220 ILCS 5/18-107

Current through Public Act 103-1056
Section 220 ILCS 5/18-107 - Security interests in intangible transition property and grantee instruments
(a) Notwithstanding any other provision of law, neither intangible transition property, grantee instruments nor any right, title or interest therein, shall constitute property in which a security interest may be created under the Uniform Commercial Code nor shall any such rights be deemed proceeds of any property which is not intangible transition property or grantee instruments, as the case may be. For purposes of the foregoing, the terms "account", "general intangible", "instrument", and "payment intangible" (as defined under Section 9-102 of the Uniform Commercial Code) shall, as used in the Uniform Commercial Code, be deemed to exclude any such intangible transition property, grantee instruments or any right, title, or interest therein.
(b) The granting, perfection and enforcement of security interests in intangible transition property or grantee instruments are governed by this Section rather than by Article 9 of the Uniform Commercial Code.
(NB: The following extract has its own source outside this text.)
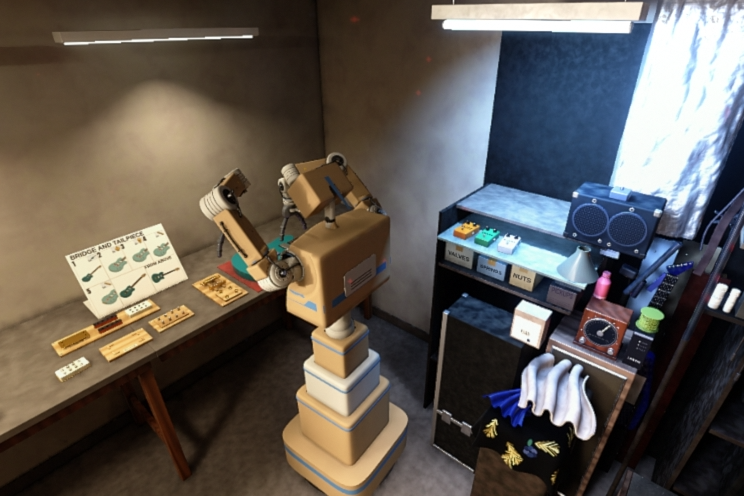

(c) A valid and enforceable security interest in intangible transition property and in grantee instruments shall attach and be perfected only by the means set forth below in this subsection (c) of Section 18-107:
(1) To the extent transitional funding instruments or grantee instruments are purported to be secured by intangible transition property or to the extent transitional funding instruments are purported to be secured by grantee instruments, as the case may be, as specified in the applicable transitional funding order, the lien of the transitional funding instruments and grantee instruments, if any, shall attach automatically to such intangible transition property and grantee instruments, if any, from the time of issuance of the transitional funding instruments and grantee instruments, if any. Such lien shall be a valid and enforceable security interest in the intangible transition property or the grantee instruments, as the case may be, securing the transitional funding instruments and grantee instruments, if any, and shall be continuously perfected if, before the date of issuance of the applicable transitional funding instruments or grantee instruments, if any, or within no more than 10 days thereafter, a filing has been made by or on behalf of the holder with the Chief Clerk of the Commission stating that such transitional funding instruments or grantee instruments, if any, have been issued. Any such filing made with the Commission in respect to such transitional funding instruments or grantee instruments shall take precedence over any subsequent filing except as may otherwise be provided in the applicable transitional funding order.
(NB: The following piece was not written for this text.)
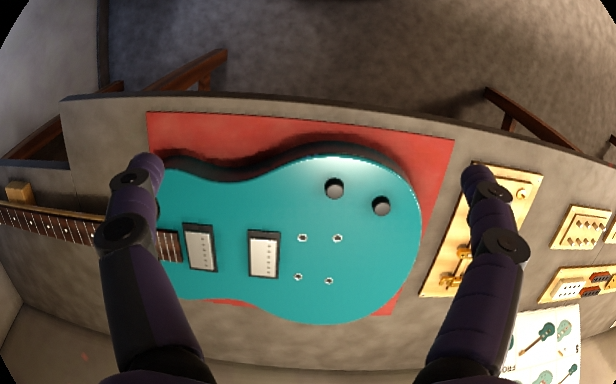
(2) The liens under subparagraph (1) are enforceable against the electric utility, any assignee, grantee or issuer, and all third parties, including judicial lien creditors, subject only to the rights of any third parties holding security interests in the intangible transition property or grantee instruments previously perfected in the manner described in this subsection if value has been given by the purchasers of transitional funding instruments or grantee instruments. A perfected lien in intangible transition property and grantee instruments, if any, is a continuously perfected security interest in all then existing or thereafter arising revenues and proceeds arising with respect to the associated intangible transition property or grantee instruments, as the case may be, whether or not the electric power and energy included in the calculation of such revenues and proceeds have been provided. The lien created under this subsection is perfected and ranks prior to any other lien, including any judicial lien, which subsequently attaches to the intangible transition property or grantee instruments, as the case may be, and to any other rights created by the transitional funding order or any revenues or proceeds of the foregoing. The relative priority of a lien created under this subsection is not defeated or adversely affected by changes to the transitional funding order or to the instrument funding charges payable by any retail customer, class of retail customers or other person or group of persons obligated to pay such charges.
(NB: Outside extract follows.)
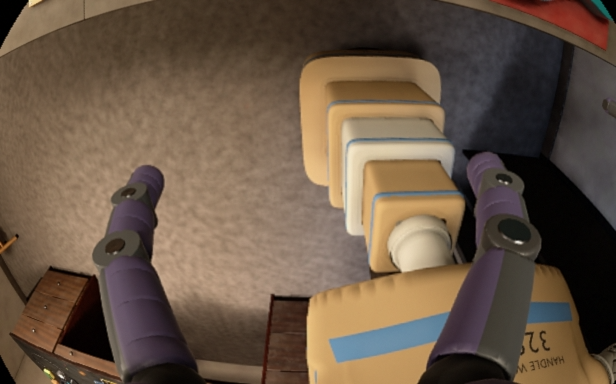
(3) The relative priority of a lien created under this subsection is not defeated or adversely affected by the commingling of revenues arising with respect to intangible transition property or grantee instruments with funds of the electric utility or other funds of the assignee, issuer or grantee.
(4) If an event of default occurs under transitional funding instruments or grantee instruments, the holders thereof or their authorized representatives, as secured parties, may foreclose or otherwise enforce the lien in the grantee instruments or in the intangible transition property securing the transitional funding instruments or grantee instruments, as applicable, subject to the rights of any third parties holding prior security interests in the intangible transition property or grantee instruments previously perfected in the manner provided in this subsection. Upon application by the holders or their authorized representatives, without limiting their other remedies, the Commission shall order the sequestration and payment to the holders or their authorized representatives of revenues arising with respect to the intangible transition property or grantee instruments pledged to the holders. An order under this subsection shall remain in full force and effect notwithstanding any bankruptcy, reorganization, or other insolvency proceedings with respect to the electric utility, grantee, assignee or issuer.
(5) The Commission shall maintain segregated records which reflect the date and time of receipt of all filings made under this subsection. The Commission may provide that transfers of intangible transition property or of grantee instruments be filed in accordance with the same system.

220 ILCS 5/18-107

P.A. 90-561, eff. 12/16/1997; 91-893, eff. 7/1/2001.